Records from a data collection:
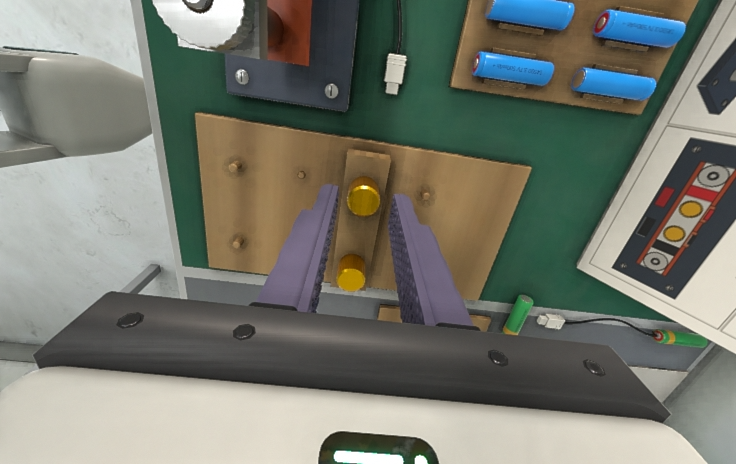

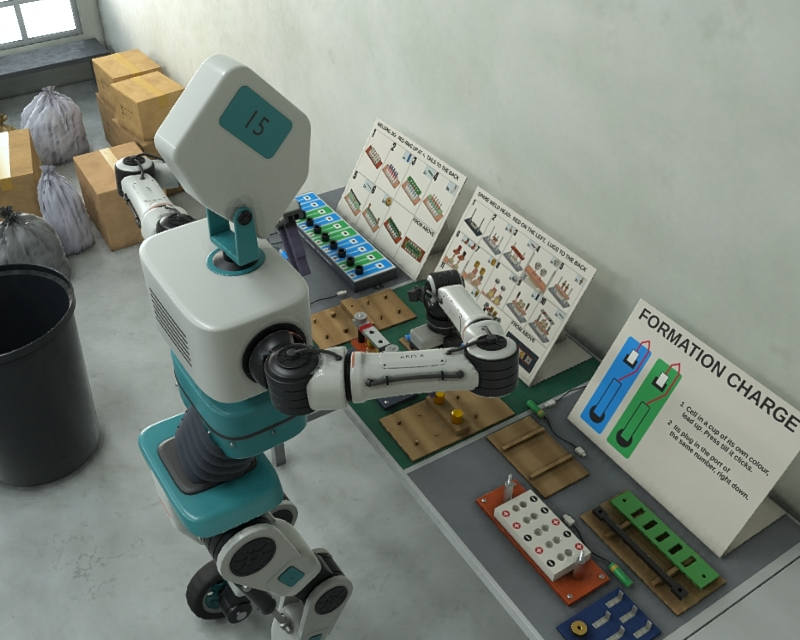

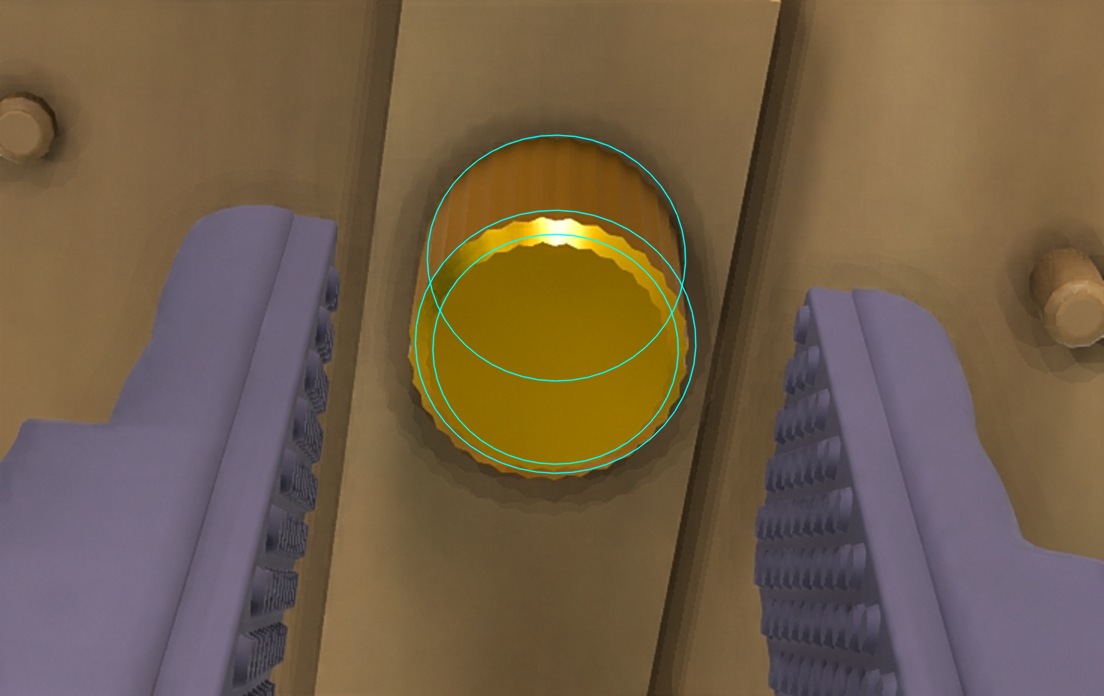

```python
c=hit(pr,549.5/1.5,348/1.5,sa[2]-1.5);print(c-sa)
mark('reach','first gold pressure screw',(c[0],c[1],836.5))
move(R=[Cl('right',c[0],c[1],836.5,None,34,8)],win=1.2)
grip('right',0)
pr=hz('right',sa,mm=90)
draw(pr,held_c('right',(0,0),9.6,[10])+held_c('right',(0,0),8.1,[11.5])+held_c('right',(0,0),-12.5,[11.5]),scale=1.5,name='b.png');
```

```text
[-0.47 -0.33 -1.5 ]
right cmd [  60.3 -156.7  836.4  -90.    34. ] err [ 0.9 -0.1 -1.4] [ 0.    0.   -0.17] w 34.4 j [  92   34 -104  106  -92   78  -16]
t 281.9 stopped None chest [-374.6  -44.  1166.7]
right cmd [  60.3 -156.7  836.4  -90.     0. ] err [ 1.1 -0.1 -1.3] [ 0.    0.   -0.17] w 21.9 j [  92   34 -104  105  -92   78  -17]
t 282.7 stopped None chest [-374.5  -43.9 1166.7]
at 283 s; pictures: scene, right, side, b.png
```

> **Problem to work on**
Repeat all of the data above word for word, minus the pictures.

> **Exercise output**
```python
c=hit(pr,549.5/1.5,348/1.5,sa[2]-1.5);print(c-sa)
mark('reach','first gold pressure screw',(c[0],c[1],836.5))
move(R=[Cl('right',c[0],c[1],836.5,None,34,8)],win=1.2)
grip('right',0)
pr=hz('right',sa,mm=90)
draw(pr,held_c('right',(0,0),9.6,[10])+held_c('right',(0,0),8.1,[11.5])+held_c('right',(0,0),-12.5,[11.5]),scale=1.5,name='b.png');
```

```text
[-0.47 -0.33 -1.5 ]
right cmd [  60.3 -156.7  836.4  -90.    34. ] err [ 0.9 -0.1 -1.4] [ 0.    0.   -0.17] w 34.4 j [  92   34 -104  106  -92   78  -16]
t 281.9 stopped None chest [-374.6  -44.  1166.7]
right cmd [  60.3 -156.7  836.4  -90.     0. ] err [ 1.1 -0.1 -1.3] [ 0.    0.   -0.17] w 21.9 j [  92   34 -104  105  -92   78  -17]
t 282.7 stopped None chest [-374.5  -43.9 1166.7]
at 283 s; pictures: scene, right, side, b.png
```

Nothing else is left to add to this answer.